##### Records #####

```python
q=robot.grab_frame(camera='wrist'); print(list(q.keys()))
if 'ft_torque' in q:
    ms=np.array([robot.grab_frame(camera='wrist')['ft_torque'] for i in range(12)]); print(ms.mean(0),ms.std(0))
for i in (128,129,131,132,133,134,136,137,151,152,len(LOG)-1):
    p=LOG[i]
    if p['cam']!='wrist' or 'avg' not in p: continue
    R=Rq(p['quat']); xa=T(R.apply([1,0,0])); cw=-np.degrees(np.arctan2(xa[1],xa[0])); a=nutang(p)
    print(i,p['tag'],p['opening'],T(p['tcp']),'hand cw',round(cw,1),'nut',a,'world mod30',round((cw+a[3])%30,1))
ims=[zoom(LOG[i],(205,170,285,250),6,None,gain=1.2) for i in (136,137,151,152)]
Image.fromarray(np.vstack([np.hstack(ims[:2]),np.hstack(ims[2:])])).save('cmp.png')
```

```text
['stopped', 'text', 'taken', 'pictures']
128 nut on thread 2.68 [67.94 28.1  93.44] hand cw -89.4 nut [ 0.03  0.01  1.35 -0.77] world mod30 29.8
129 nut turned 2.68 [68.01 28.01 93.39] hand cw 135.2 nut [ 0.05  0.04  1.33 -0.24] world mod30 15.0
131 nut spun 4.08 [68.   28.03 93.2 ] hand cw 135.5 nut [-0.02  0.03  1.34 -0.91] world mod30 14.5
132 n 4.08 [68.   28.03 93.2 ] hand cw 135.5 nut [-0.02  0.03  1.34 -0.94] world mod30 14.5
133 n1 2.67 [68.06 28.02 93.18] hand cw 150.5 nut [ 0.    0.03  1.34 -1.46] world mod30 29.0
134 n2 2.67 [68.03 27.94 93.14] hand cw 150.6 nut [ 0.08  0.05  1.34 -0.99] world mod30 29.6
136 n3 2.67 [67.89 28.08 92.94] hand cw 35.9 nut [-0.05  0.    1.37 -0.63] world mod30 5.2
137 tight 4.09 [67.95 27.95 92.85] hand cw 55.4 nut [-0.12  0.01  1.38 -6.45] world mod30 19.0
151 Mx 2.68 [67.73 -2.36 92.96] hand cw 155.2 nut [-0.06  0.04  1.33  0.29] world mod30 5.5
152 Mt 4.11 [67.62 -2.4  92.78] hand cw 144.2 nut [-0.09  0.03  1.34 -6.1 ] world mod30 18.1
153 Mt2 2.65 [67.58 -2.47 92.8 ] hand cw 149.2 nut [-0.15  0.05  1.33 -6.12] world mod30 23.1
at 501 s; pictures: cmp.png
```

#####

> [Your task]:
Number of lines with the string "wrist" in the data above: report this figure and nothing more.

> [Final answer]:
3